There's some potential in the character of Samira (Sandahl Bergman), an American expatriate who for reasons unknown has become allied with a terrorist group in Greece. Her motivations may be purely romantic, since early on she's seen sucking the face of the head terrorist, who sports the Islamic-sounding name "Hassim."  The CIA decides that Samira is the perfect subject for a cyborg-program, so they send agent Eric Matthews (Robert Ginty) to Greece to capture the female terrorist and bring her back to the U.S. Matthews only partly succeeds, for Samira fights back, knifing him, so that he's forced to kill her and bring back nothing but her dying body. This doesn't deter the CIA in the least, for they rebuild her as a cyborg killer and send her back to Greece, where she easily infiltrates the terrorists and kills them all. Immediately after that-- with no trigger to speak of-- Samira suddenly turns on her handlers and kills them. She then manages to return to the U.S, and begins killing off everyone involved in the project, as well as pursuing Matthews and his family.

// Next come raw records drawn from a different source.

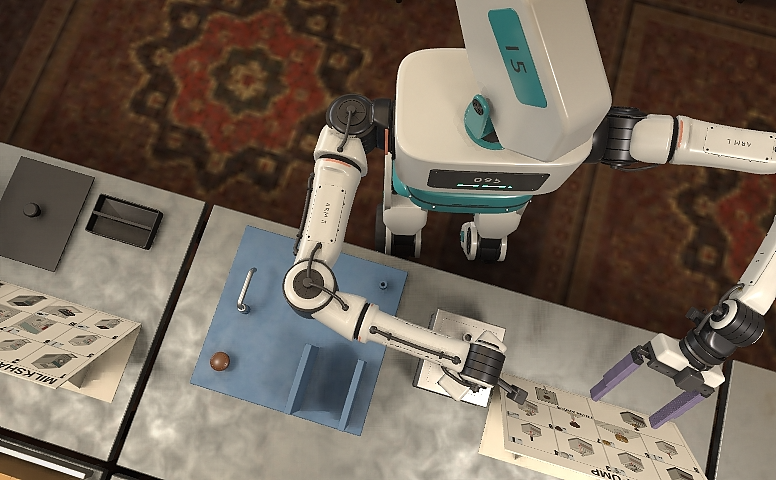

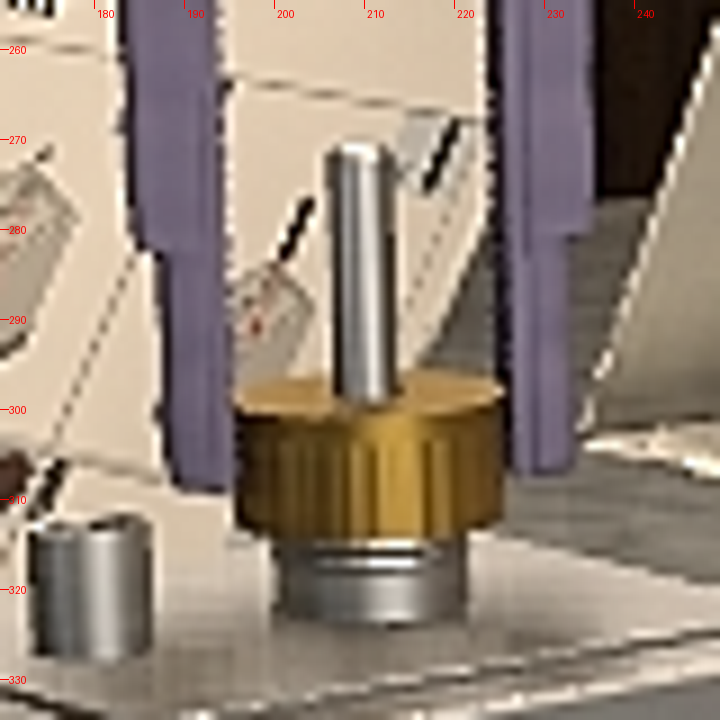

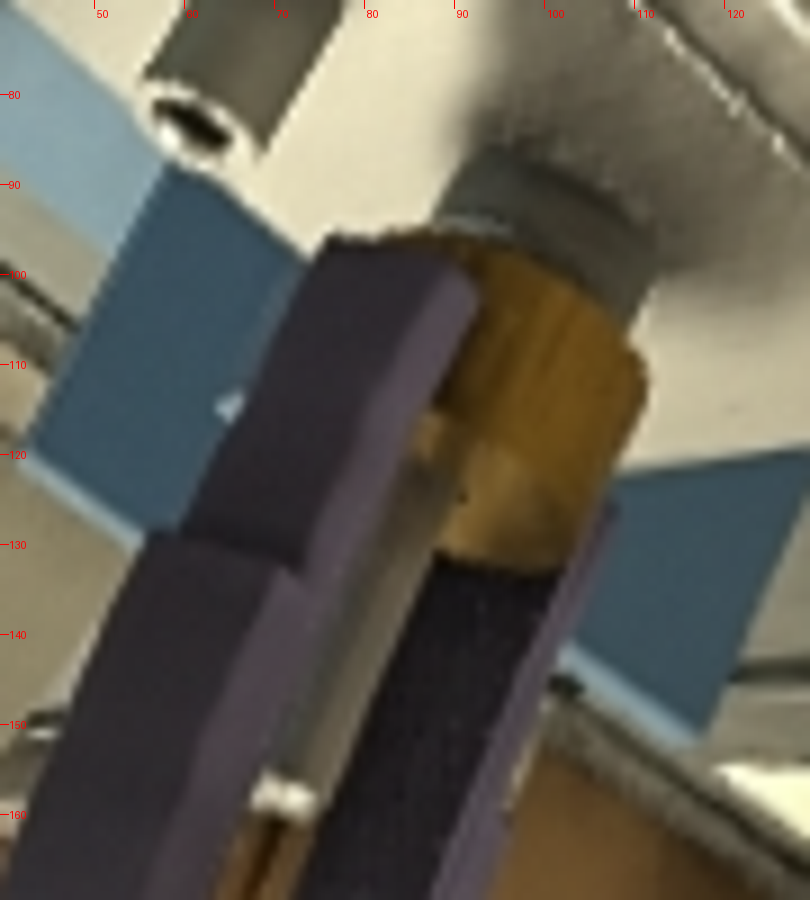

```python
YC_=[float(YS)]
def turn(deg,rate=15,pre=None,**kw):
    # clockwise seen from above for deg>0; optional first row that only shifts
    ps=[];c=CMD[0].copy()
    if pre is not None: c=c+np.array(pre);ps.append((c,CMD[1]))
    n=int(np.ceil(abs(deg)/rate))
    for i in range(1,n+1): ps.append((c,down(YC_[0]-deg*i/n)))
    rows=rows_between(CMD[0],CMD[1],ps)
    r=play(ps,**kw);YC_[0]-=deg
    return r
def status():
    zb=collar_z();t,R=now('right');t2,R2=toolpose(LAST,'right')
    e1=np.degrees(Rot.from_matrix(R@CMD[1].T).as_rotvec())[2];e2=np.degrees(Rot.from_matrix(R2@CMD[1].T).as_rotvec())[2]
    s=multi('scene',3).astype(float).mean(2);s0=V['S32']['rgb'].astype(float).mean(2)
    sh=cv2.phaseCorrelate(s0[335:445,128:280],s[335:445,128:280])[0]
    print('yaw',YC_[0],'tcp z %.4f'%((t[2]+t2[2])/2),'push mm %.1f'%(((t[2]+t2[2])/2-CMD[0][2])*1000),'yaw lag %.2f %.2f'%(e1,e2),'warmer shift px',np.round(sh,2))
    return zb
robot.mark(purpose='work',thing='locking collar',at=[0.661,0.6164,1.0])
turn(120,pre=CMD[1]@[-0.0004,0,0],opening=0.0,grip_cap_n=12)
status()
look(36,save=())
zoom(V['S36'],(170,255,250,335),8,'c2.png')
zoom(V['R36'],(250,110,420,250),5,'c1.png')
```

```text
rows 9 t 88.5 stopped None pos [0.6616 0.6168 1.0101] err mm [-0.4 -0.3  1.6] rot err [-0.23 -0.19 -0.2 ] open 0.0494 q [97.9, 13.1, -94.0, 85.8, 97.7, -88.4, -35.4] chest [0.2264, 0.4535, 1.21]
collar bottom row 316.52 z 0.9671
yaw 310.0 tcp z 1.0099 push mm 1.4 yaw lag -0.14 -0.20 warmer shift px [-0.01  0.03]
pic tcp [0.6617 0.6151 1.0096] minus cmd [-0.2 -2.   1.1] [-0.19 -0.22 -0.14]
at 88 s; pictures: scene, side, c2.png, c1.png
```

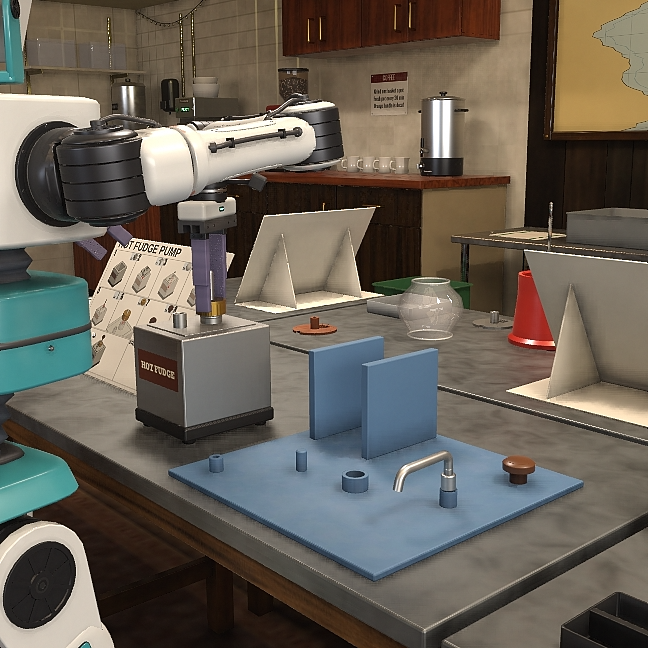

There's a fair amount of shooting, but the script doesn't bother to take advantage of Bergman's athleticism, as seen in her best-known fantasy-film, 1982's CONAN THE BARBARIAN. Despite her cyborg enhancements, Matthews manages to kill her with the use of a bulldozer, in a scene even more risible than a similar slo-mo death in the intentionally comic AUSTIN POWERS.

About the only entertainment value of this loser is that of watching for an early appearance of later action-star Paul Walker.